On what wings dare he aspire?
What the hand dare seize the fire?
Not a child’s rhyme, he said. Huge with meaning. God who made the lamb made the tiger. Not a soft and comfortable God, then. Unpredictable, perhaps a little wild. Like the tiger. (Sonnet thought, Yes! Like Aslan in The Chronicles of Narnia.)
And what shoulder and what art
Could twist the sinews of thy heart?
And, when that heart began to beat
What dread hands and what dread feet?
What the hammer? What the chain?
In what furnace was thy brain?
In what anvil? What dread grasp
Dare its deadly terrors clasp?
He said, “Do we try to tame God? Is this a God with whom to wrestle, as Jacob wrestled with the angel?”
Somehow he got from there to the beauty of music and a farewell to the choir boys leaving the school, with thanks for their voices.
Then more Blake.
When the stars threw down their spears
And watered heaven with their tears
Did He smile his work to see?
Did He who made the lamb make thee?
She had heard speech makers use quotations, a phrase here, a line there. But never this fearless go-for-broke luxuriating in every line, every word.
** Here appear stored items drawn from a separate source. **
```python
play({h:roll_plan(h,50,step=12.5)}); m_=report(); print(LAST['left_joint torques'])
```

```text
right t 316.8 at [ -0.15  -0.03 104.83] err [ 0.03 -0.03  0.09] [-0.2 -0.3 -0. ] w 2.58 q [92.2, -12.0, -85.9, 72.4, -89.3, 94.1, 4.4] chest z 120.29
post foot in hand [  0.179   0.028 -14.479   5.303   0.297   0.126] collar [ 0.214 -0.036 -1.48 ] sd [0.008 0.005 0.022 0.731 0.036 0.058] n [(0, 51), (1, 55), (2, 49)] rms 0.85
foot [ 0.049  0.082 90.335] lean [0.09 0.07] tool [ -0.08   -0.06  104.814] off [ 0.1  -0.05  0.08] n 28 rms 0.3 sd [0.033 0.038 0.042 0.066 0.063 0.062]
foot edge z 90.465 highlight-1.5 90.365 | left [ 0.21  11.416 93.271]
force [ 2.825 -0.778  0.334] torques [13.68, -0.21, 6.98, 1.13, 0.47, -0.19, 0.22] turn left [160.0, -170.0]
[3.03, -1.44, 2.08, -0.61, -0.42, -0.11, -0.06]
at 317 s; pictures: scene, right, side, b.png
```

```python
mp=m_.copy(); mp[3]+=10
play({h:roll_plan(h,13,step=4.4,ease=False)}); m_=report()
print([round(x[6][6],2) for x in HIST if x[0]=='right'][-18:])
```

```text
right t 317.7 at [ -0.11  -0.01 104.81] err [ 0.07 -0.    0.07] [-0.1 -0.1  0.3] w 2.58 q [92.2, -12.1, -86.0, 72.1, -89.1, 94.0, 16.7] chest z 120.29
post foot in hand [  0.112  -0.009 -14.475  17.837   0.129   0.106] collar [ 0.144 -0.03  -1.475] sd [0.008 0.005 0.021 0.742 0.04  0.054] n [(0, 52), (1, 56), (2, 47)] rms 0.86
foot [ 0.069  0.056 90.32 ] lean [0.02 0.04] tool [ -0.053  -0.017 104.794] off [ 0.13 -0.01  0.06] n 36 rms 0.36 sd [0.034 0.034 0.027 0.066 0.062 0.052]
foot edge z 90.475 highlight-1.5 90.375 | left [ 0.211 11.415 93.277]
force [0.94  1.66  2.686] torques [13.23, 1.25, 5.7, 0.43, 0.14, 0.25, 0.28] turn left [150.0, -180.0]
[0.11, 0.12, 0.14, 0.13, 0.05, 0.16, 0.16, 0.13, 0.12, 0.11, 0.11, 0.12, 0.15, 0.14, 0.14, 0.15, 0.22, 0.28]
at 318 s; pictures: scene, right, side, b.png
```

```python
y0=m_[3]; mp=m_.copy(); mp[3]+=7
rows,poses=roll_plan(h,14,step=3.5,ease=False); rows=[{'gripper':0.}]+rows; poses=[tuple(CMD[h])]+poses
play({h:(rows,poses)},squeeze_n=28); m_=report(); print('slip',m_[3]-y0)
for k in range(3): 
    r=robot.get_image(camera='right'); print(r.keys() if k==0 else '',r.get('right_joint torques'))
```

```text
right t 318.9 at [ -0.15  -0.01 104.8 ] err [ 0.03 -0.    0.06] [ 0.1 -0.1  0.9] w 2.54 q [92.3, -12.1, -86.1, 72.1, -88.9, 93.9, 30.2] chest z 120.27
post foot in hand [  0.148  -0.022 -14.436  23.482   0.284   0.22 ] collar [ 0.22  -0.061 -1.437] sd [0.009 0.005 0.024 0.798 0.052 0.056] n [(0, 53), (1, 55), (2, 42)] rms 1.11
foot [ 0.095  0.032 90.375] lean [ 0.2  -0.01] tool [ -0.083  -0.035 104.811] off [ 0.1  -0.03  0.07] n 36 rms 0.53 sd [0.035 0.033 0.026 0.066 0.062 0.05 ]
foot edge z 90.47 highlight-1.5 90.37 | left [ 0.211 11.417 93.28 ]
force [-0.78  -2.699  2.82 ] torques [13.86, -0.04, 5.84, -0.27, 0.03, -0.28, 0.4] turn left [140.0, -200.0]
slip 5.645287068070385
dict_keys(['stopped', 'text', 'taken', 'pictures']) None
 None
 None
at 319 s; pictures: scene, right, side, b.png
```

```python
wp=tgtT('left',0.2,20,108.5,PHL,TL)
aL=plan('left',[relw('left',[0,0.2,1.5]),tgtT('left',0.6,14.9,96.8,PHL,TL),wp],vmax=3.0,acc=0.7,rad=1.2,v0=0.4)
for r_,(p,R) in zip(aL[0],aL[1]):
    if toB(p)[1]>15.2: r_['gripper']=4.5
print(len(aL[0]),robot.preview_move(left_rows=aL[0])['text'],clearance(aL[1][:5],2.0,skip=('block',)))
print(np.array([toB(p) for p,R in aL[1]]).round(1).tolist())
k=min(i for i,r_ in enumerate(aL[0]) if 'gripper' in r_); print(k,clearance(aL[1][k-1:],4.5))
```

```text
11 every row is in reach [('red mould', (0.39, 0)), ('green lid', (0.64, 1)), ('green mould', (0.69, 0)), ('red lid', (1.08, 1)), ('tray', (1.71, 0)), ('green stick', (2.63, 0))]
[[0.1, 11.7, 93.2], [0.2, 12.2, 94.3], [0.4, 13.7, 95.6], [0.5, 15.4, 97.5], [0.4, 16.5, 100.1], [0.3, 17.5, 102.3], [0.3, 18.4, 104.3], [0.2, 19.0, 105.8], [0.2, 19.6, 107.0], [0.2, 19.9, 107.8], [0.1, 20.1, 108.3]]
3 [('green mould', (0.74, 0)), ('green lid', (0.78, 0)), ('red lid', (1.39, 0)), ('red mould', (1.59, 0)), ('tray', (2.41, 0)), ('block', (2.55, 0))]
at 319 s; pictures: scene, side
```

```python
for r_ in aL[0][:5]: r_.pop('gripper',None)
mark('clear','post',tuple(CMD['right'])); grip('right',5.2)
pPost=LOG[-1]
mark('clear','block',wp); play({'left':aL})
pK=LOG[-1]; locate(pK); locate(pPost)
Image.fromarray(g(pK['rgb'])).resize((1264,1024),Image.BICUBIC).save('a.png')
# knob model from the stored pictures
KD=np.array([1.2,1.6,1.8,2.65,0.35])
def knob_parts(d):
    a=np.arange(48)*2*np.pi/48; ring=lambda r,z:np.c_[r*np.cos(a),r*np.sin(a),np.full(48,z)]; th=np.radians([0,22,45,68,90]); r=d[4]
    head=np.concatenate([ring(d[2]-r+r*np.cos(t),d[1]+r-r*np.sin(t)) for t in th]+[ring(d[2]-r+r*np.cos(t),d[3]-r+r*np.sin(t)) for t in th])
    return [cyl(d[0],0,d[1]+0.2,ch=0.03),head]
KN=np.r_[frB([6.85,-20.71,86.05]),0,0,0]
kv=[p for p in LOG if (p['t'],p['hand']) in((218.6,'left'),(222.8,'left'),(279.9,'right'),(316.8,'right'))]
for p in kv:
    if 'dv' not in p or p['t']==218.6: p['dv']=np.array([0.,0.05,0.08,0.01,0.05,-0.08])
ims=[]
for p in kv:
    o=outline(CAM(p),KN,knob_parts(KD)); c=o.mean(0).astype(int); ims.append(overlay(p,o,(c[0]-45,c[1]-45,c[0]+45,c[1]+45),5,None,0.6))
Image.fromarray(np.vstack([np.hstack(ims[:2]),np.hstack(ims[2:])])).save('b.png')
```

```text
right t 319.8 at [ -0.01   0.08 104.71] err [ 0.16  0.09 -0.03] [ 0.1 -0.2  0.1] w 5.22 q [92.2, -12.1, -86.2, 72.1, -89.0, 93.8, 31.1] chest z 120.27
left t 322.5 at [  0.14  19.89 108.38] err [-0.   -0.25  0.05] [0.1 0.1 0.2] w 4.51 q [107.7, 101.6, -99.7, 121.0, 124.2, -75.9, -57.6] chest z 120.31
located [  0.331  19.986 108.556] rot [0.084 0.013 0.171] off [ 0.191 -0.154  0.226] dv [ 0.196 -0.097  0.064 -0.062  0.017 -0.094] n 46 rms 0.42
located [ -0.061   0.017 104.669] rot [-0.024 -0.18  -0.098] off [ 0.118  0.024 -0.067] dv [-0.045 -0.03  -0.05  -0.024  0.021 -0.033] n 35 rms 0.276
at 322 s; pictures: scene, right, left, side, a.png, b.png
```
This is for real, she thought.
The hymn that followed was “Jerusalem.” More Blake, also wild and crazy and true.
... and was the holy Lamb of God on England’s pleasant pastures seen?
Then the Valediction of Choristers. Real boys named Freddie, Kit, Oliver (the cutest, with dark eyes and long blond hair), Theodore, Jacob, and Jinseong, thanked and prayed for, Presented by the Organist and Headmaster, a gift from the Dean and Chapter.
At last, Sonnet thought with relief she felt in her bones and under her skin, England. Real boys. Real poetry. Real song. The real thing.
And, when the choir and clergy departed to the music of Elgar’s “March No 1 in D,” another story. Instead of following the stream of people out of the church, Christian walked back into the side area. “It’s in the north transept,” he said, his eyes scanning the stone floor.
“Are we allowed to do this?” she hissed, conscious of the verger’s watchful eye.
Who backed off when he saw Christian stop, staring down.
“Here it is,” he said.
And knelt.
It was a simple dark gray slab. The words carved into it read:
William Wilberforce
born 24th August, 1759,
died 29th July, 1833
Christian swung off his backpack, unzipped it, pulled out a small bunch of white daisies circled with red tissue, and set them on the stone.
“Who was he?” asked Sonnet, who had never seen such a gesture.
“He led the charge in England for the abolition of slavery.”
“You’re related to him?”
Christian grinned. “I wish. My mother’s great-grandfather was a plantation slave in Jamaica.”
“So that’s where you get ...”
“My crazy hair. Yeah!”
So, Sonnet thought, more real. He really was a pilgrim, a fellow traveler. And, like all good pilgrims, she backed off to join the patient, knowing verger and give Christian a moment to reach his destination.